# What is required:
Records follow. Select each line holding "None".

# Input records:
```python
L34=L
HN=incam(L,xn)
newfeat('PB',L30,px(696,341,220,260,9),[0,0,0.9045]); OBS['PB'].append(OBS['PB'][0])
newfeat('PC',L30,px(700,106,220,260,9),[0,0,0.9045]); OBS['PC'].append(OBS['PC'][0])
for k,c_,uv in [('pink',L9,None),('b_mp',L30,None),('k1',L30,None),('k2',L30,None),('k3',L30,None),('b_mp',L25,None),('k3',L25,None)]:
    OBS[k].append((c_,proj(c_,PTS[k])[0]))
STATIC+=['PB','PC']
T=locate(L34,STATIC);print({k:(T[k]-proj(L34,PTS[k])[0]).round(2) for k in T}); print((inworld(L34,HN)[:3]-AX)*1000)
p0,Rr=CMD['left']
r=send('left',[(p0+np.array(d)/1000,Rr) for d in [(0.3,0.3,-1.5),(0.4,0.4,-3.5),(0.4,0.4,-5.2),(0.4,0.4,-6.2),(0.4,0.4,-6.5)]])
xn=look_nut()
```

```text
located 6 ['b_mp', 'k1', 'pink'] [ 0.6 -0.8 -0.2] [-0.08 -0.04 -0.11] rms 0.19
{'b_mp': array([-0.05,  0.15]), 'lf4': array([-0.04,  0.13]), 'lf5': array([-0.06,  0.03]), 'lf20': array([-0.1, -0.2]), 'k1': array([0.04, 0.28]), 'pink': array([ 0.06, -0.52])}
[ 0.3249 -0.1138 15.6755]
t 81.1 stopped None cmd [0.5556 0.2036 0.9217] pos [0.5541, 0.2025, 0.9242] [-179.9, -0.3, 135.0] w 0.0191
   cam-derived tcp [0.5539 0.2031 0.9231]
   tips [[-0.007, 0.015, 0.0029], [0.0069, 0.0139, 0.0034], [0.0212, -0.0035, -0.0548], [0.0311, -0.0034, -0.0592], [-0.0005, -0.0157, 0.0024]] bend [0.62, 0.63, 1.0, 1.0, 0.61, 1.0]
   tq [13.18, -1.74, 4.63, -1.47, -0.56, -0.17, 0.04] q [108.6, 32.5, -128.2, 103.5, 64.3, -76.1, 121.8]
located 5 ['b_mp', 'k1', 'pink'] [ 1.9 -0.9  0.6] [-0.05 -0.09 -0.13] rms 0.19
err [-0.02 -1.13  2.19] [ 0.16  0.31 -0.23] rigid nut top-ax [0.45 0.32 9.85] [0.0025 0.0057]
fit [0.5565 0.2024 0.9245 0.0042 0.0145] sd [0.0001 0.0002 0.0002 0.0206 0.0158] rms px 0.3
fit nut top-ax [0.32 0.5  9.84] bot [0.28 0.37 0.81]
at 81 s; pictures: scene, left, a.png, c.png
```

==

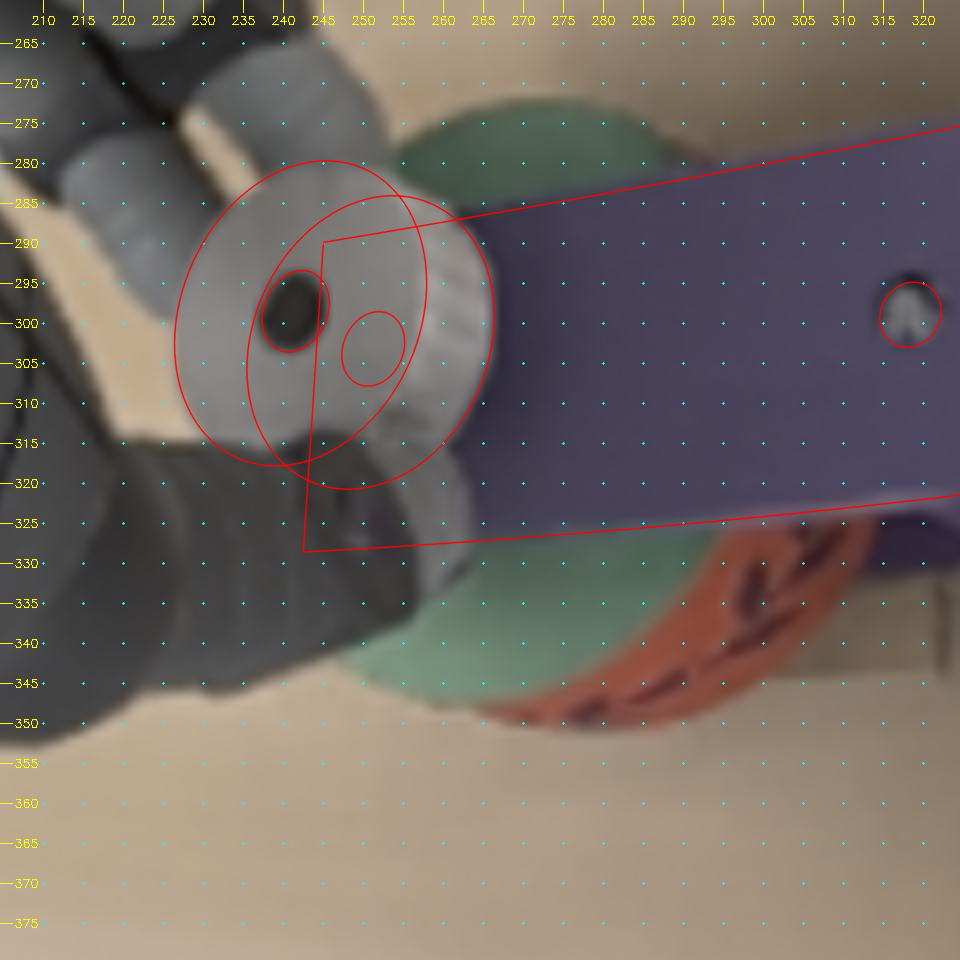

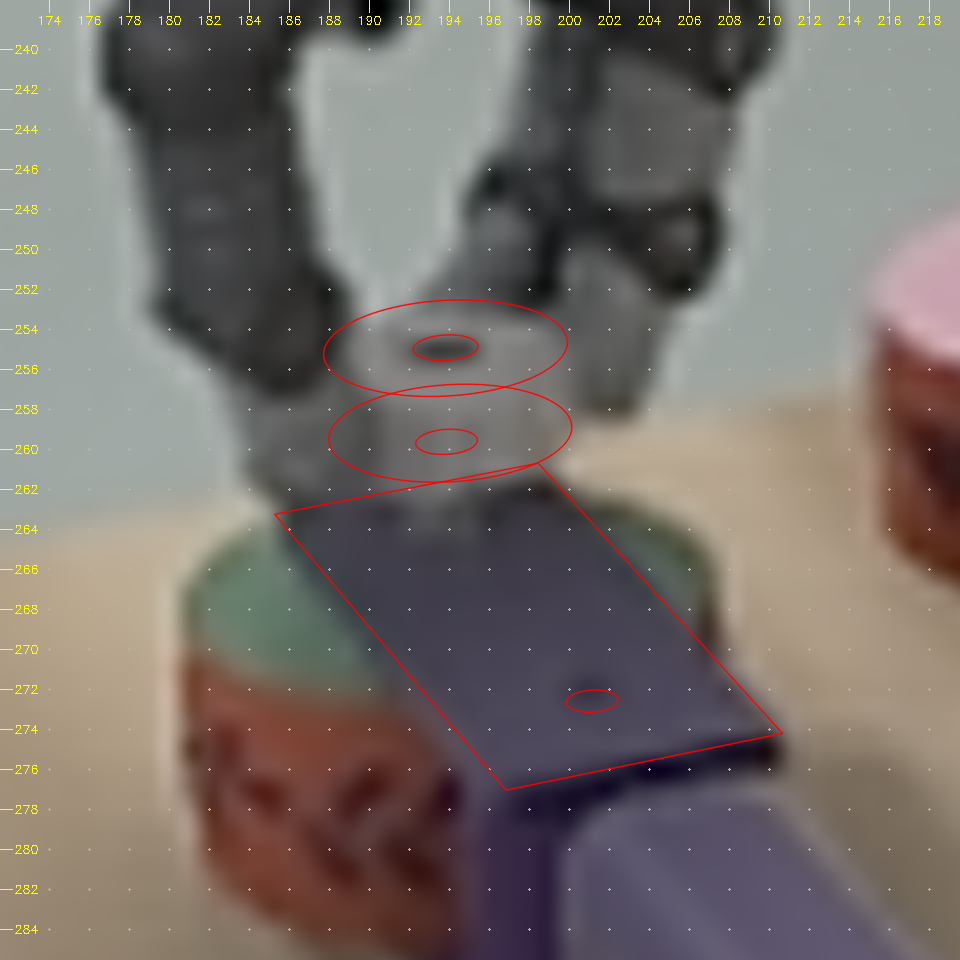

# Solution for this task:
for k,c_,uv in [('pink',L9,None),('b_mp',L30,None),('k1',L30,None),('k2',L30,None),('k3',L30,None),('b_mp',L25,None),('k3',L25,None)]:
t 81.1 stopped None cmd [0.5556 0.2036 0.9217] pos [0.5541, 0.2025, 0.9242] [-179.9, -0.3, 135.0] w 0.0191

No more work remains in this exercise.